Kyreol and Terje grew up as children together in the Riverworld, but left it many years ago and now live in the Dome City, where Kyreol has trained as a pilot and to travel to other planets and study other peoples. Terje still visits the Riverworld to observe the hunters and their rituals while staying unobserved himself. Terje is beginning another visit to the Riverworld just as Kyreol is about to leave for her first off-world trip, to the planet Xtal. Kyreol's mother, Nara, has some presentiment or dream of danger but doesn't know what exactly will happen or what to do about it; and both trips end up being quite different than anyone expected.

Terje was supposed to be taking his first solo trip to the Riverworld, but due to Nara's concerns he is accompanied by Regny. They are puzzled to see a torch on the river their first night (unusual behavior for the Riverworld hunters and not part of any ritual that Terje or Regny know), and when they draw closer they learn that the Healer is dying, and has yet to name a successor.

Meanwhile, Kyreol is on board a ship en route to Xtal but something goes wrong and the ship crash lands on one of the moons of the water planet Niade. Kyreol miraculously survives the crash; everyone else is dead, except the leader of the expedition who is missing. She sets off to find him, and discovers an empty, colorless city in the sand-swept desert. In her exploring, she meets another solitary alien who appears to be as afraid of her as she is of it; yet somehow they manage some rudimentary communication and explore together until they find an old shuttle dock, which the alien is able to figure out enough to set off a beacon.

Terje is surprised to find himself summoned by the Healer, and gradually discovers that the Healer Icrane, Kyreol's father and Nara's husband, has dreamed of the Dome city and "boats among the stars." He is even aware of those like Regny, who come unobtrusively to watch and study the culture of the Riverwold being careful not to disrupt it or ruin it by introducing technology into it. But then the Healer has a dream of Terje with the great River in one hand and the Moon-Flash in the other, and knows that Terje is to be his successor as Healer (and there is some sense that Terje may be able to unite the world of the River and the Dome). Terje doesn't know how he can possibly do this when he hasn't been trained in the rituals, and he doesn't want to leave the Dome city if it means leaving Kyreol, and yet when the Healer dies he feels compelled to honor Icrane and bury him properly, and slowly discovers that, as Icrane said before he died, "everything is simple"-- and he seems to know what to do.

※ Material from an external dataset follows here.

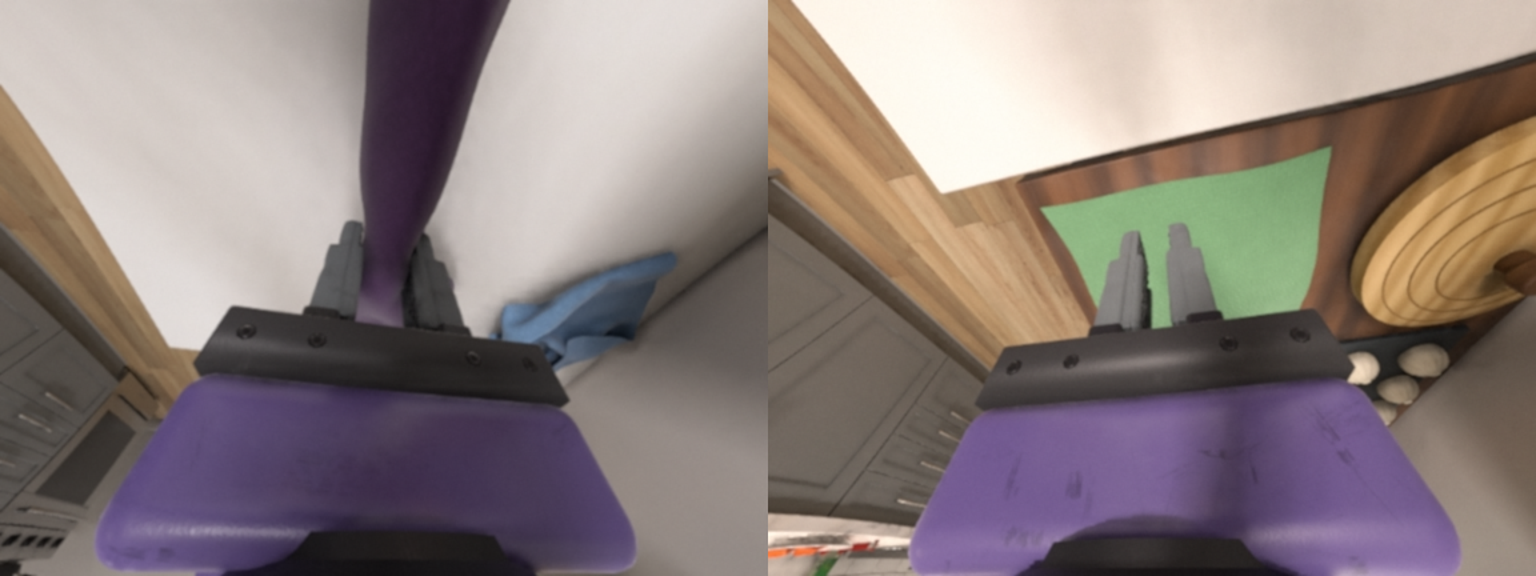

This brief story has the same lyrical beauty and thoughtfulness that I love in McKillip's writing. Nara and the others have been studying the Riverworld and doing their best to protect it from the technological world they live in, because they think the culture and its rituals are beautiful and precious, but also because they have some sense that the technology and the life of the Dome would destroy or weaken the Healer's dreams. Kyreol is afraid of leaving her home planet because she is afraid of losing herself, or maybe of losing the connection to the Riverworld she left so many years ago, but when she is lost and by herself she dreams of her father Icrane and of Terje and has some sense of what is happening. The Healer has a sense that the river and its rituals are larger and can encompass the wider world, the Dome and the moon and the planets, and there is a moment when it seems that the darkness between planets is another aspect of the river. There are wonderful details in the differences between cultures, too; the alien that Kyreol meets seems to be birdlike in some ways, round and fluffy and a beak, but speaks in a huge range of sounds and clicks, and seems to express emotion by the colors of its three eyes. Kyreol wonders at the lack of color anywhere in the city, but when they find the shuttle she finds a complicated written language or notation that is made up of lines in different colors. Even the cave-dwelling, prescient Xtal that Kyreol was supposed to meet (but never gets to) sound fascinating.

This is apparently a sequel to Moon-Flash, but I haven't read that book yet because it's another older McKillip work that is hard to find. I read this as an ebook borrowed from OpenLibrary.org (some OCR errors throughout, but very few places where I couldn't figure out what the word should be).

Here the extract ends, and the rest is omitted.